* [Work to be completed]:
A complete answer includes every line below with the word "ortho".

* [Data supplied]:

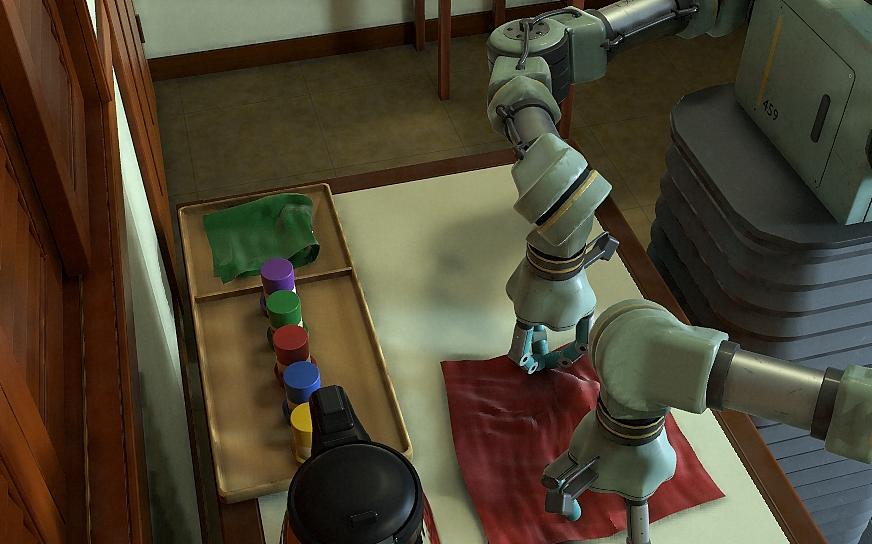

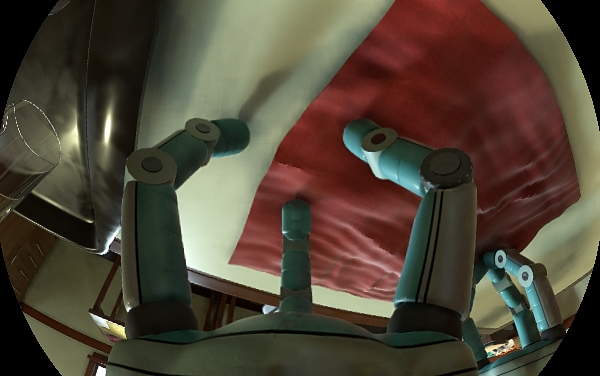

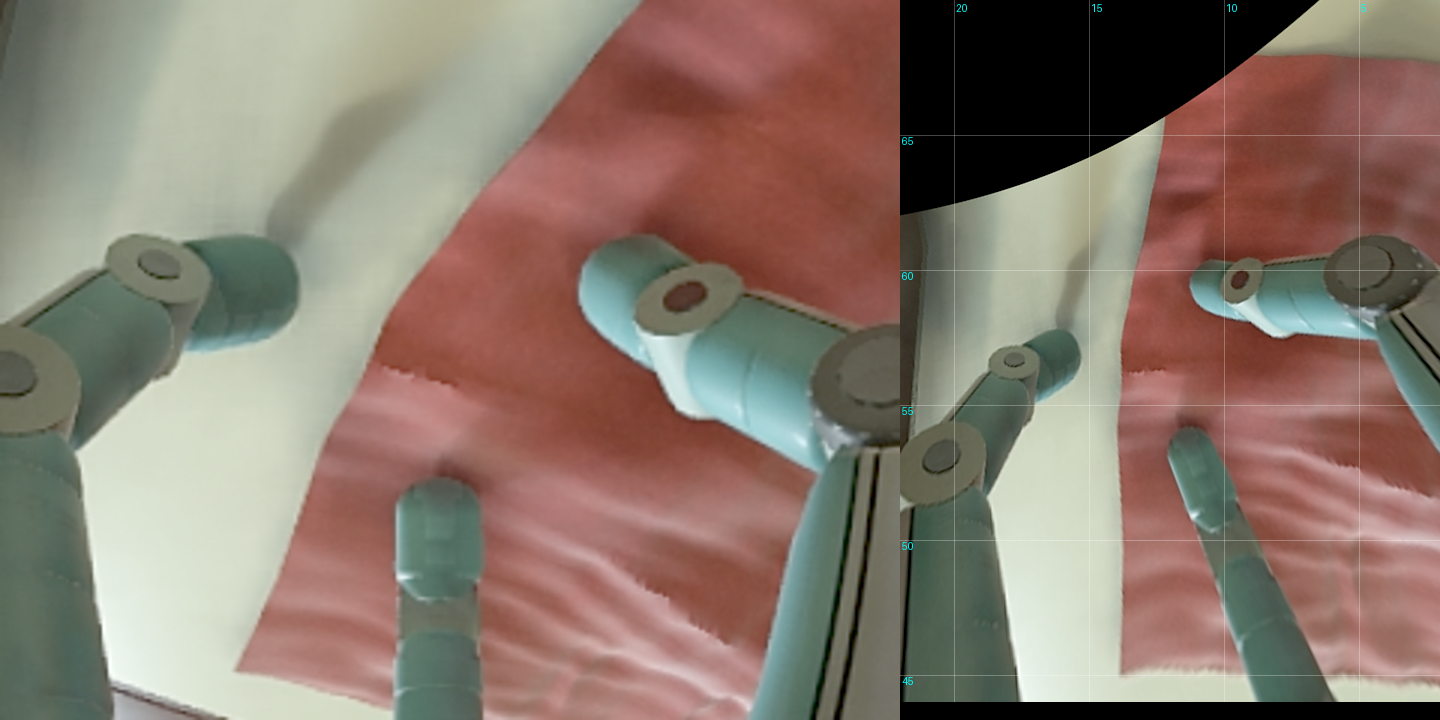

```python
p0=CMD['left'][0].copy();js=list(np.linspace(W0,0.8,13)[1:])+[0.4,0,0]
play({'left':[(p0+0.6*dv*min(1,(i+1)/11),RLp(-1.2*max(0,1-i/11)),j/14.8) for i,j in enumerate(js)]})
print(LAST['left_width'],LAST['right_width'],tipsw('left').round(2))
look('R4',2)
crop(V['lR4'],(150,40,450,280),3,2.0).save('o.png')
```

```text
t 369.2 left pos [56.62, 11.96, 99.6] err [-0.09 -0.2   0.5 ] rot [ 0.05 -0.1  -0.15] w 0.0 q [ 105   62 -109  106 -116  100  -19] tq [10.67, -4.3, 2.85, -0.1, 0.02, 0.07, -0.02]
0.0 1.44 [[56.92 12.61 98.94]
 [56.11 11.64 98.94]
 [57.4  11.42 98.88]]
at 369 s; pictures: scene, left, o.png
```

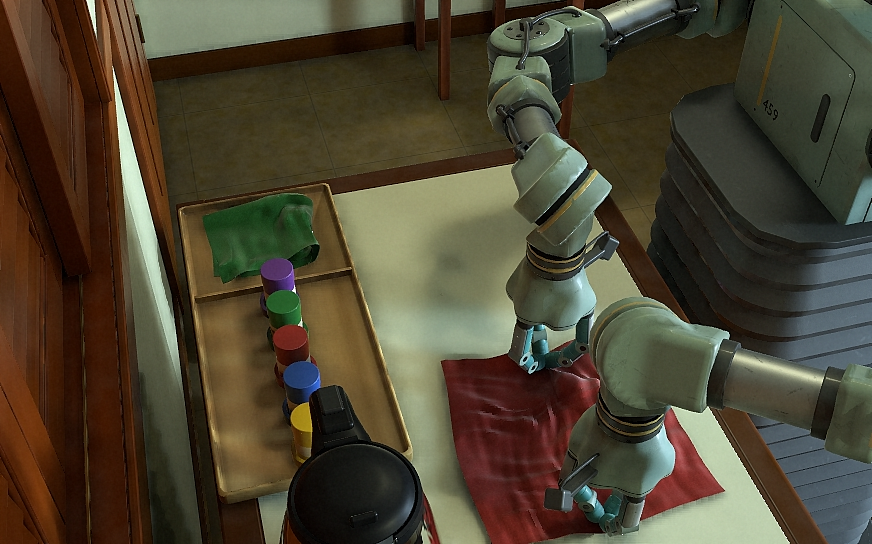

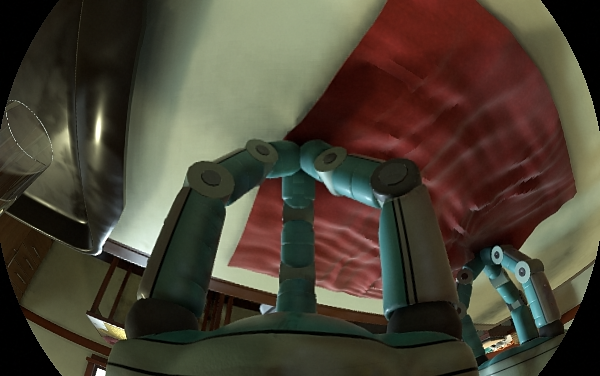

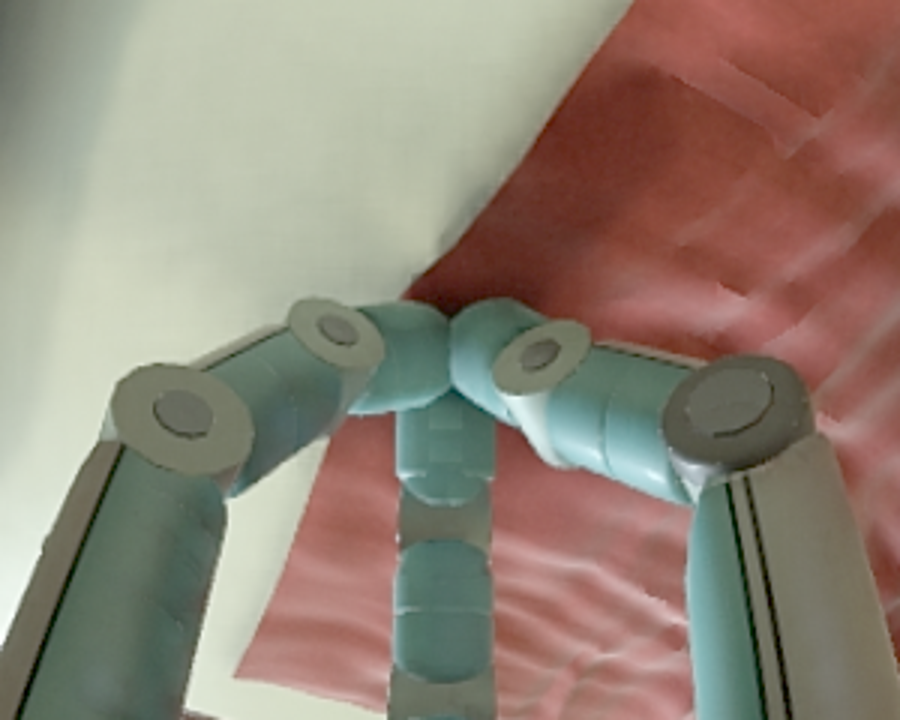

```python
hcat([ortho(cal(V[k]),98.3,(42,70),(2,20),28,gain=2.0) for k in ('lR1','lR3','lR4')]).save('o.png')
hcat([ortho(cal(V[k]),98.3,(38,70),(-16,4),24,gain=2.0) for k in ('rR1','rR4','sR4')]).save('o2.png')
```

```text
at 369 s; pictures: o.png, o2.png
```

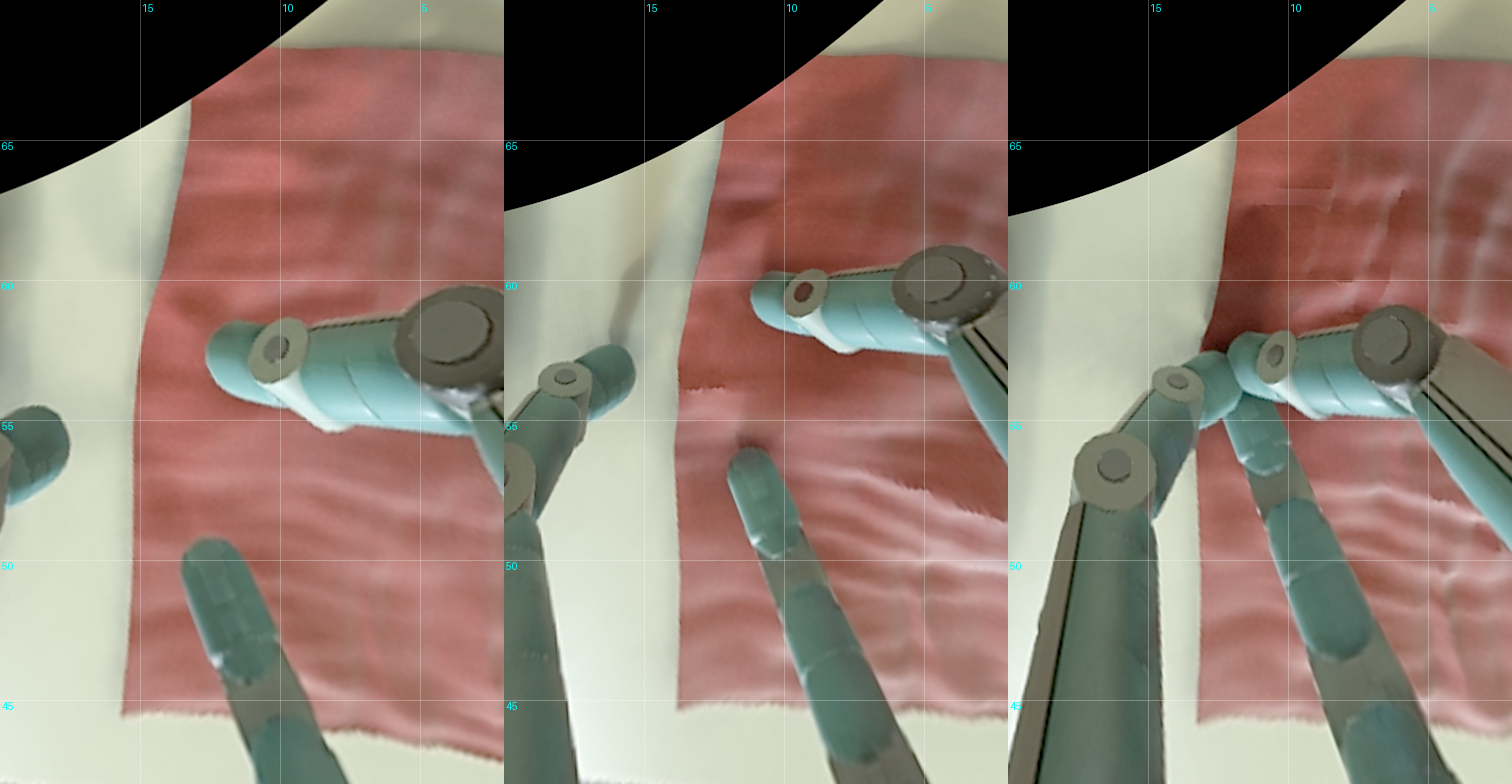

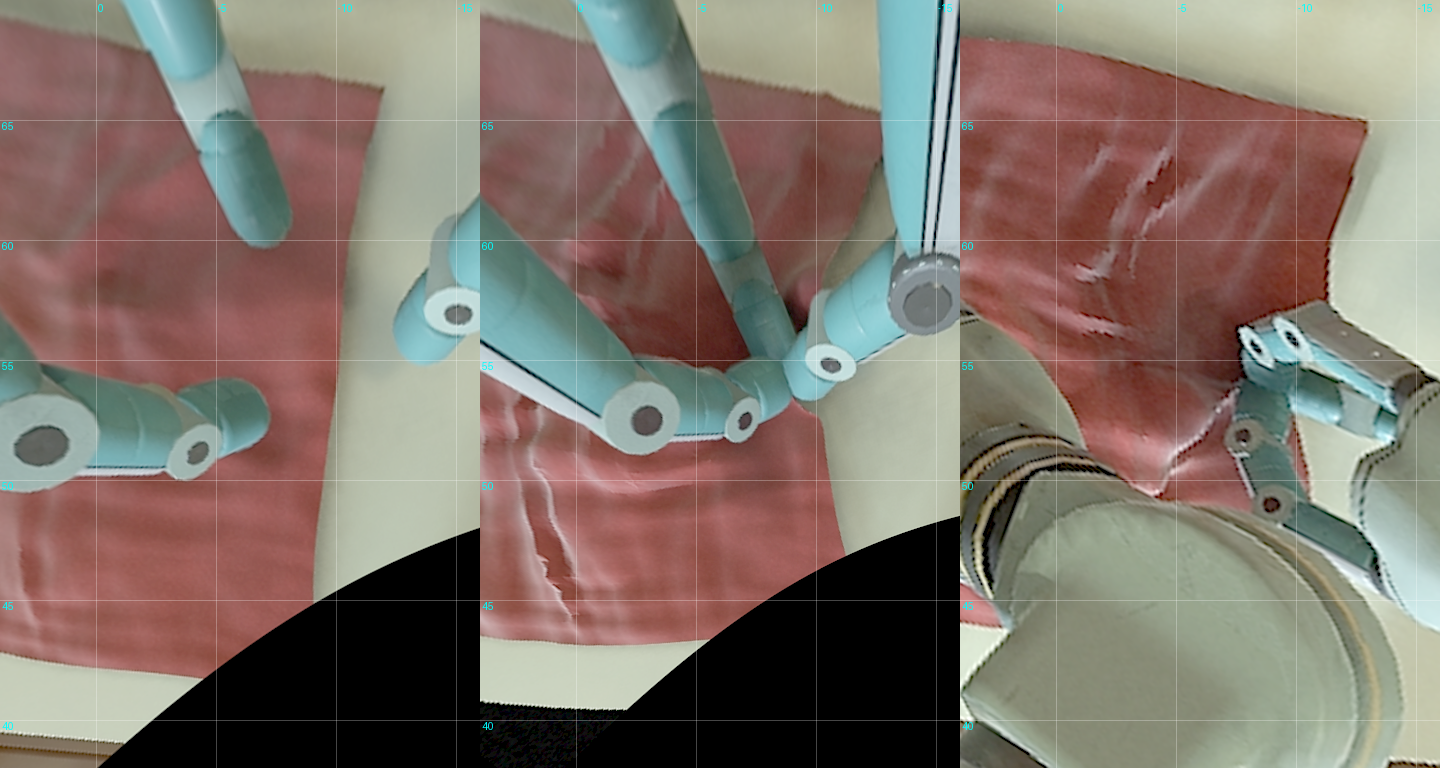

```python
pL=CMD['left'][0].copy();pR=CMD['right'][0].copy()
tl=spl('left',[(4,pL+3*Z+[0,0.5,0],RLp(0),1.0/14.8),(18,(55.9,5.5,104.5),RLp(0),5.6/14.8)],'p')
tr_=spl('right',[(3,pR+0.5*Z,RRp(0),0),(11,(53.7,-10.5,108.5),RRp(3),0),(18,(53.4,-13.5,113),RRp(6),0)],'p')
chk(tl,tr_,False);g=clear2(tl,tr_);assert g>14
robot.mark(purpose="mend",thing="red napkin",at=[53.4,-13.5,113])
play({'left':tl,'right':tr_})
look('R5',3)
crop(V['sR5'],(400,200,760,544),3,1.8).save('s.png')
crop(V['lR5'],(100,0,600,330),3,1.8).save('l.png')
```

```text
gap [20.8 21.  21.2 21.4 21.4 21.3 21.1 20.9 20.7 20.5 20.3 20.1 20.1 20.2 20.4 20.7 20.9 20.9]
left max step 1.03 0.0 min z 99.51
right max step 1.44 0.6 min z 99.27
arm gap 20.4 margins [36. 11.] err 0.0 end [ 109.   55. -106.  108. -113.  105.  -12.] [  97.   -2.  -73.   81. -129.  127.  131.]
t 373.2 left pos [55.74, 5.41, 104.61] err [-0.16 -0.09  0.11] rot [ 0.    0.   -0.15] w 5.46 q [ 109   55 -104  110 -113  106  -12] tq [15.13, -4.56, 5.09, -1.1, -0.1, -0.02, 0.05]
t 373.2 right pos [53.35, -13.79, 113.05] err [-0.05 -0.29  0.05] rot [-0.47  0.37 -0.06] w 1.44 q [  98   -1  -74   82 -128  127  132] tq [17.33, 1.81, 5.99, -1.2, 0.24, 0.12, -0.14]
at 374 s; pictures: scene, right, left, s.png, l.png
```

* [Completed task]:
hcat([ortho(cal(V[k]),98.3,(42,70),(2,20),28,gain=2.0) for k in ('lR1','lR3','lR4')]).save('o.png')
hcat([ortho(cal(V[k]),98.3,(38,70),(-16,4),24,gain=2.0) for k in ('rR1','rR4','sR4')]).save('o2.png')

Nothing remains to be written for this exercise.